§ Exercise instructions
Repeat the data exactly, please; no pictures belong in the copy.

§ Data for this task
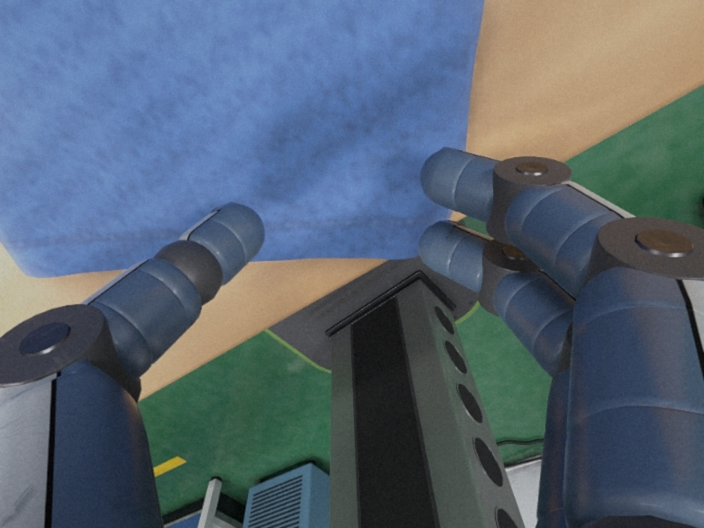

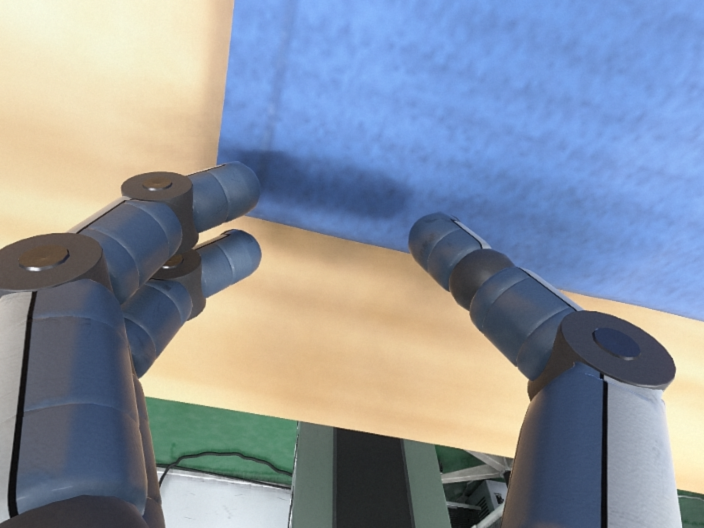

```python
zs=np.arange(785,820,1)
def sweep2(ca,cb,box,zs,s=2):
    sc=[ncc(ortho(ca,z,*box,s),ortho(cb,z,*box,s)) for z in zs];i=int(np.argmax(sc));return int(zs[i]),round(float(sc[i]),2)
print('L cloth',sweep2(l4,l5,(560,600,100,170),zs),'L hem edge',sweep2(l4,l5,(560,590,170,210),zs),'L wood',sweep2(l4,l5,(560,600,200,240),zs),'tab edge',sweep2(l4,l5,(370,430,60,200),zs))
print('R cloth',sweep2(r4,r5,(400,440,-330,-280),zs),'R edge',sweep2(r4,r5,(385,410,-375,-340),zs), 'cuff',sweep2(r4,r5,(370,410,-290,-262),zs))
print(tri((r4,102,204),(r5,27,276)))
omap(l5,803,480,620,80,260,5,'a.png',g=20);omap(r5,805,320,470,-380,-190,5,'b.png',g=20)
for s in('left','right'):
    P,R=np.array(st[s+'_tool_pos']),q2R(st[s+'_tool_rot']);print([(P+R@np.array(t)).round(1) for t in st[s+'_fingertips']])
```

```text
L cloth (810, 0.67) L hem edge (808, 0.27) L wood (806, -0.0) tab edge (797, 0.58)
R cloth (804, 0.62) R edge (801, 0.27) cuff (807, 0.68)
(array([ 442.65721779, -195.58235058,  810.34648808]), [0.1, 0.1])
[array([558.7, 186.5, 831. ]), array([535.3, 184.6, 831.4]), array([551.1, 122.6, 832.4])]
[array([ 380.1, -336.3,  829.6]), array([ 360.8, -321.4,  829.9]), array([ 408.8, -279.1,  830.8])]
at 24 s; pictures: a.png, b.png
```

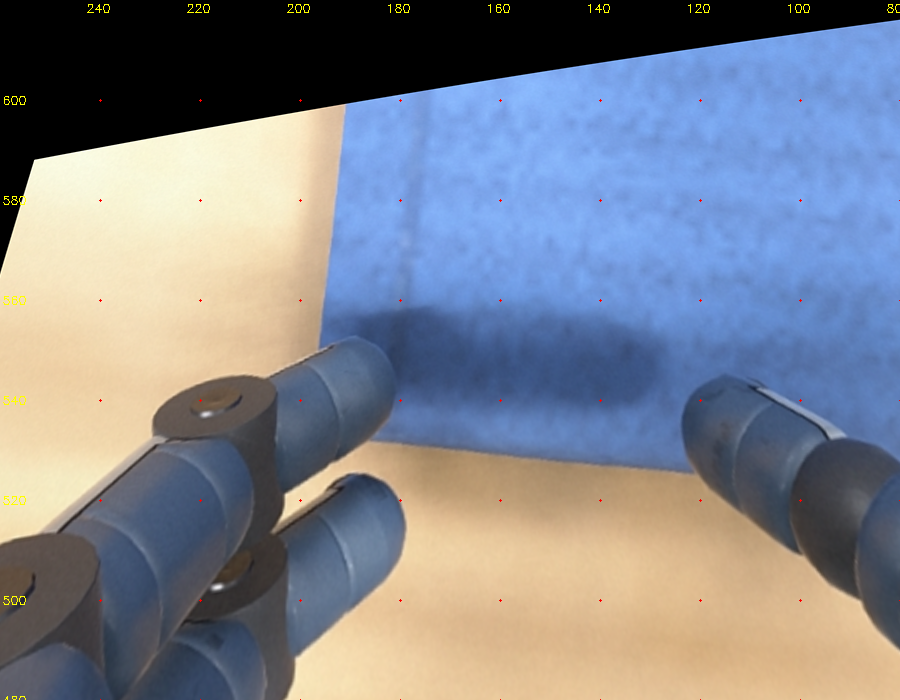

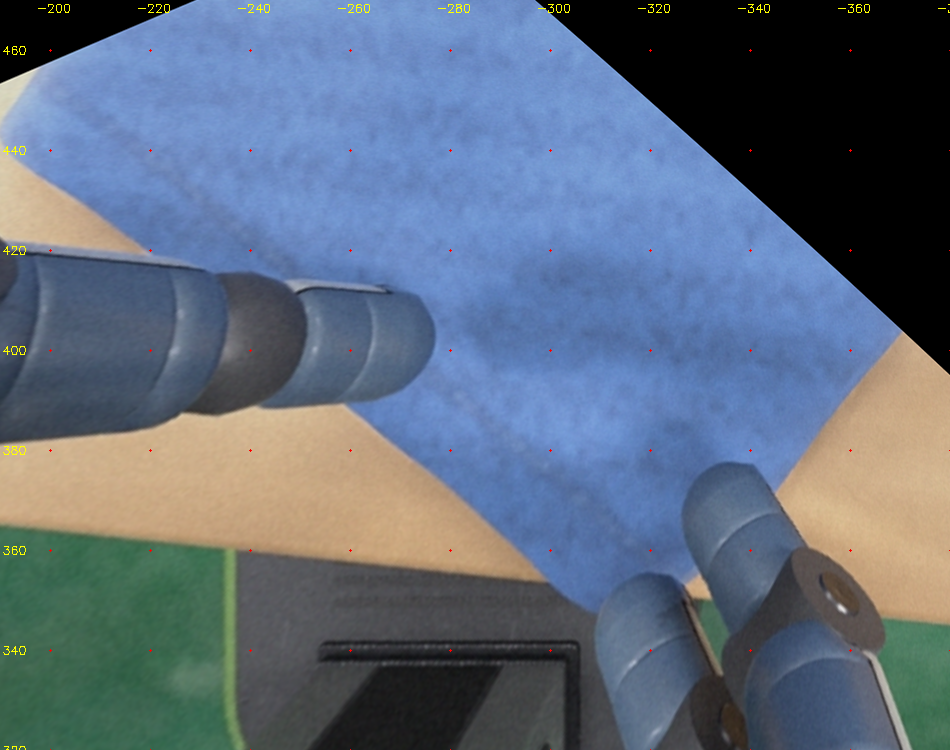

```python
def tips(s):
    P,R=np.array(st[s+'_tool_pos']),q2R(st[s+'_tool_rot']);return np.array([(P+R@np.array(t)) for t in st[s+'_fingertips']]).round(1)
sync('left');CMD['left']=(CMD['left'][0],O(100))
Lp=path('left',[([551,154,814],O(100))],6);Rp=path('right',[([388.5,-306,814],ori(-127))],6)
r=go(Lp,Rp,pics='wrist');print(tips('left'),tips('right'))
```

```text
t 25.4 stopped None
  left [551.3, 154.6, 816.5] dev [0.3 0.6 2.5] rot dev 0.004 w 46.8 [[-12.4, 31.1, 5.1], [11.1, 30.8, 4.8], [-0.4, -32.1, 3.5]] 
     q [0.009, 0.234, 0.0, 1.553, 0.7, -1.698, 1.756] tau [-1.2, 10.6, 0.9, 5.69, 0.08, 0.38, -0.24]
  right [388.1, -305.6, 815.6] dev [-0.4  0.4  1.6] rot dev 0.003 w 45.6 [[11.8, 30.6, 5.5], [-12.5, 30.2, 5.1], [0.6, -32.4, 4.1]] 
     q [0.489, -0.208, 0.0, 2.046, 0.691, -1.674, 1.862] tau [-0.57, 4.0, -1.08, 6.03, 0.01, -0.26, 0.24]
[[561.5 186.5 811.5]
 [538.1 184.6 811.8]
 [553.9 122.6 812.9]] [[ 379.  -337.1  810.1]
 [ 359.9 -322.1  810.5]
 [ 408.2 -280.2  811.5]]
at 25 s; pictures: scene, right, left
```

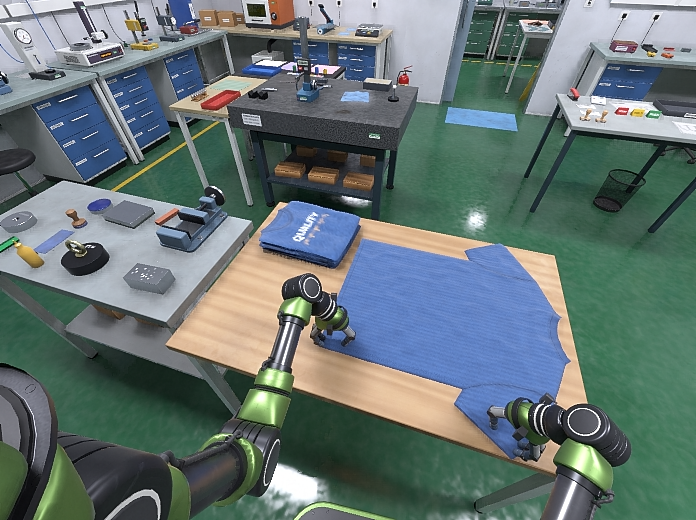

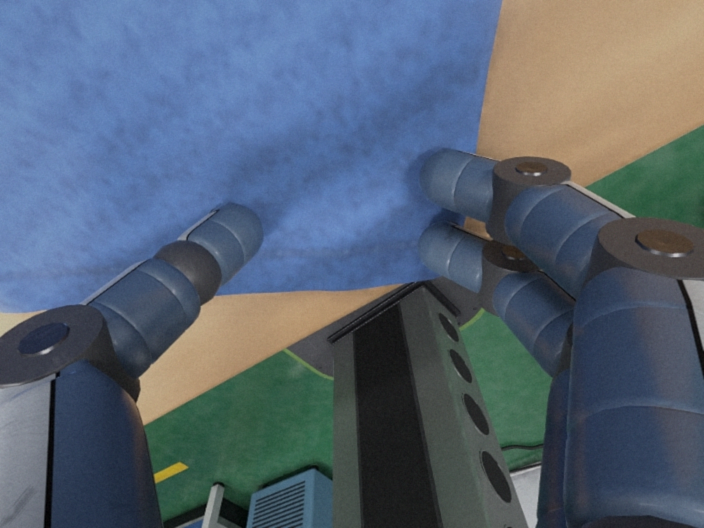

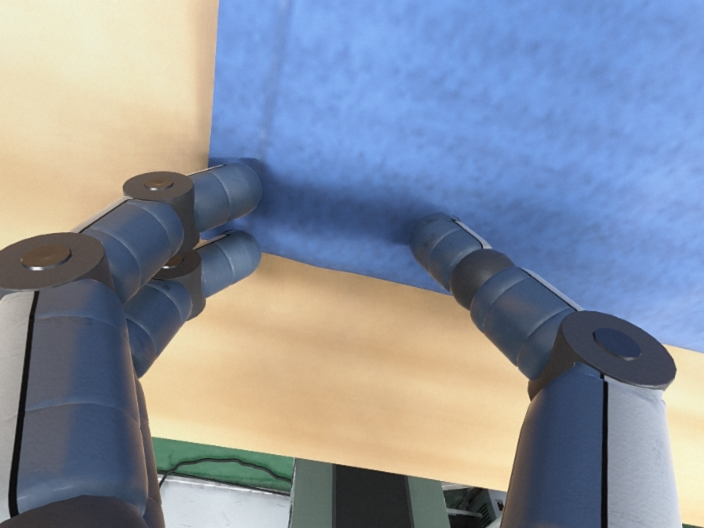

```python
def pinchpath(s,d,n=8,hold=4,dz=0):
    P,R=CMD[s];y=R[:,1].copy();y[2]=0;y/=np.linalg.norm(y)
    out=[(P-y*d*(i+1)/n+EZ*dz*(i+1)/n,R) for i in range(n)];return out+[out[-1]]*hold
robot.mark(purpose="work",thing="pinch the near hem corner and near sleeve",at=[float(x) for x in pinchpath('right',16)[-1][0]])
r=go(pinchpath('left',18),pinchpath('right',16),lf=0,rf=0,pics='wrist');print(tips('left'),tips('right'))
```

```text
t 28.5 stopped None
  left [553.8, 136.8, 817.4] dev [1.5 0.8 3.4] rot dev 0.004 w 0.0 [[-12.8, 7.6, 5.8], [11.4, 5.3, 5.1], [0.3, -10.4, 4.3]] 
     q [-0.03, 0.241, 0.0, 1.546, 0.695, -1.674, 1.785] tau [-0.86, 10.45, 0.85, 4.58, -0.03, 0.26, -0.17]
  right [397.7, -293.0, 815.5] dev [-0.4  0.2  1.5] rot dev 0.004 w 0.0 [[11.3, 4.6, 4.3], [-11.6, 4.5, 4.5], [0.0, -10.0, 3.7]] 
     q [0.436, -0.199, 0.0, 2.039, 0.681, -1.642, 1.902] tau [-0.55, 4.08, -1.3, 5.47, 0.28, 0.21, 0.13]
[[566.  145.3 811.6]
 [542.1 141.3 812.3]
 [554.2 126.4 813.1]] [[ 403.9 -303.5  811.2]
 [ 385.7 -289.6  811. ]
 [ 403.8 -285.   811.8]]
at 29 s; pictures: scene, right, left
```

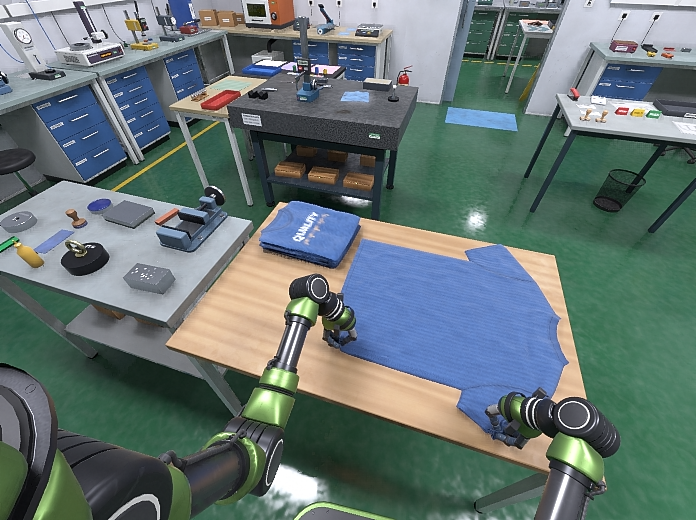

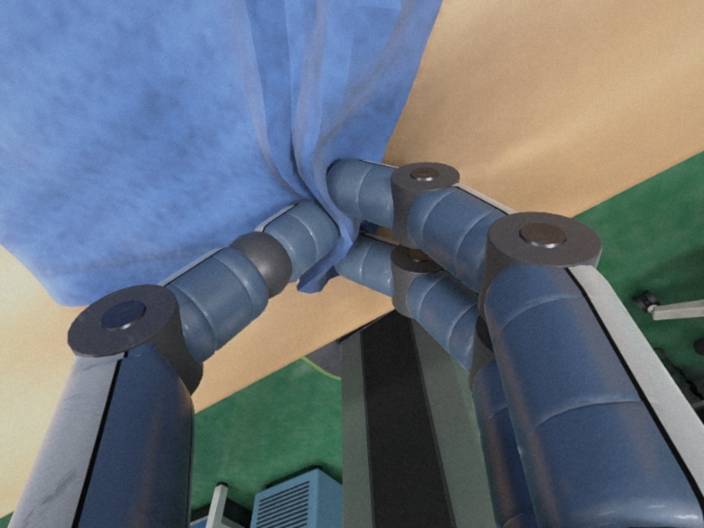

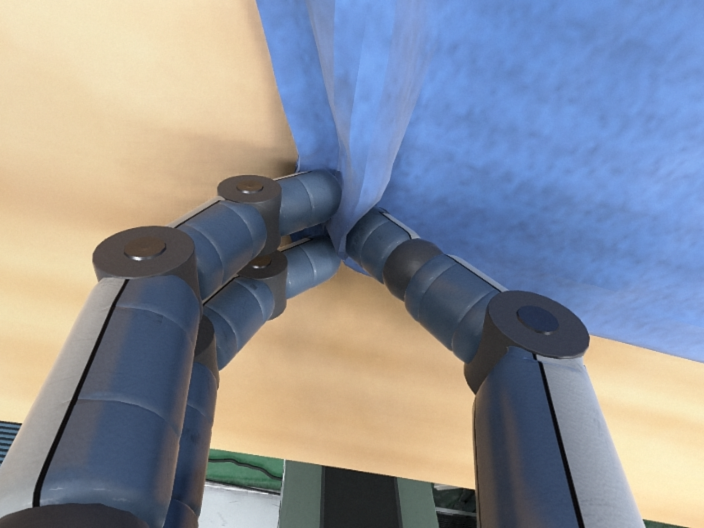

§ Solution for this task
```python
zs=np.arange(785,820,1)
def sweep2(ca,cb,box,zs,s=2):
    sc=[ncc(ortho(ca,z,*box,s),ortho(cb,z,*box,s)) for z in zs];i=int(np.argmax(sc));return int(zs[i]),round(float(sc[i]),2)
print('L cloth',sweep2(l4,l5,(560,600,100,170),zs),'L hem edge',sweep2(l4,l5,(560,590,170,210),zs),'L wood',sweep2(l4,l5,(560,600,200,240),zs),'tab edge',sweep2(l4,l5,(370,430,60,200),zs))
print('R cloth',sweep2(r4,r5,(400,440,-330,-280),zs),'R edge',sweep2(r4,r5,(385,410,-375,-340),zs), 'cuff',sweep2(r4,r5,(370,410,-290,-262),zs))
print(tri((r4,102,204),(r5,27,276)))
omap(l5,803,480,620,80,260,5,'a.png',g=20);omap(r5,805,320,470,-380,-190,5,'b.png',g=20)
for s in('left','right'):
    P,R=np.array(st[s+'_tool_pos']),q2R(st[s+'_tool_rot']);print([(P+R@np.array(t)).round(1) for t in st[s+'_fingertips']])
```

```text
L cloth (810, 0.67) L hem edge (808, 0.27) L wood (806, -0.0) tab edge (797, 0.58)
R cloth (804, 0.62) R edge (801, 0.27) cuff (807, 0.68)
(array([ 442.65721779, -195.58235058,  810.34648808]), [0.1, 0.1])
[array([558.7, 186.5, 831. ]), array([535.3, 184.6, 831.4]), array([551.1, 122.6, 832.4])]
[array([ 380.1, -336.3,  829.6]), array([ 360.8, -321.4,  829.9]), array([ 408.8, -279.1,  830.8])]
at 24 s; pictures: a.png, b.png
```



```python
def tips(s):
    P,R=np.array(st[s+'_tool_pos']),q2R(st[s+'_tool_rot']);return np.array([(P+R@np.array(t)) for t in st[s+'_fingertips']]).round(1)
sync('left');CMD['left']=(CMD['left'][0],O(100))
Lp=path('left',[([551,154,814],O(100))],6);Rp=path('right',[([388.5,-306,814],ori(-127))],6)
r=go(Lp,Rp,pics='wrist');print(tips('left'),tips('right'))
```

```text
t 25.4 stopped None
  left [551.3, 154.6, 816.5] dev [0.3 0.6 2.5] rot dev 0.004 w 46.8 [[-12.4, 31.1, 5.1], [11.1, 30.8, 4.8], [-0.4, -32.1, 3.5]] 
     q [0.009, 0.234, 0.0, 1.553, 0.7, -1.698, 1.756] tau [-1.2, 10.6, 0.9, 5.69, 0.08, 0.38, -0.24]
  right [388.1, -305.6, 815.6] dev [-0.4  0.4  1.6] rot dev 0.003 w 45.6 [[11.8, 30.6, 5.5], [-12.5, 30.2, 5.1], [0.6, -32.4, 4.1]] 
     q [0.489, -0.208, 0.0, 2.046, 0.691, -1.674, 1.862] tau [-0.57, 4.0, -1.08, 6.03, 0.01, -0.26, 0.24]
[[561.5 186.5 811.5]
 [538.1 184.6 811.8]
 [553.9 122.6 812.9]] [[ 379.  -337.1  810.1]
 [ 359.9 -322.1  810.5]
 [ 408.2 -280.2  811.5]]
at 25 s; pictures: scene, right, left
```




```python
def pinchpath(s,d,n=8,hold=4,dz=0):
    P,R=CMD[s];y=R[:,1].copy();y[2]=0;y/=np.linalg.norm(y)
    out=[(P-y*d*(i+1)/n+EZ*dz*(i+1)/n,R) for i in range(n)];return out+[out[-1]]*hold
robot.mark(purpose="work",thing="pinch the near hem corner and near sleeve",at=[float(x) for x in pinchpath('right',16)[-1][0]])
r=go(pinchpath('left',18),pinchpath('right',16),lf=0,rf=0,pics='wrist');print(tips('left'),tips('right'))
```

```text
t 28.5 stopped None
  left [553.8, 136.8, 817.4] dev [1.5 0.8 3.4] rot dev 0.004 w 0.0 [[-12.8, 7.6, 5.8], [11.4, 5.3, 5.1], [0.3, -10.4, 4.3]] 
     q [-0.03, 0.241, 0.0, 1.546, 0.695, -1.674, 1.785] tau [-0.86, 10.45, 0.85, 4.58, -0.03, 0.26, -0.17]
  right [397.7, -293.0, 815.5] dev [-0.4  0.2  1.5] rot dev 0.004 w 0.0 [[11.3, 4.6, 4.3], [-11.6, 4.5, 4.5], [0.0, -10.0, 3.7]] 
     q [0.436, -0.199, 0.0, 2.039, 0.681, -1.642, 1.902] tau [-0.55, 4.08, -1.3, 5.47, 0.28, 0.21, 0.13]
[[566.  145.3 811.6]
 [542.1 141.3 812.3]
 [554.2 126.4 813.1]] [[ 403.9 -303.5  811.2]
 [ 385.7 -289.6  811. ]
 [ 403.8 -285.   811.8]]
at 29 s; pictures: scene, right, left
```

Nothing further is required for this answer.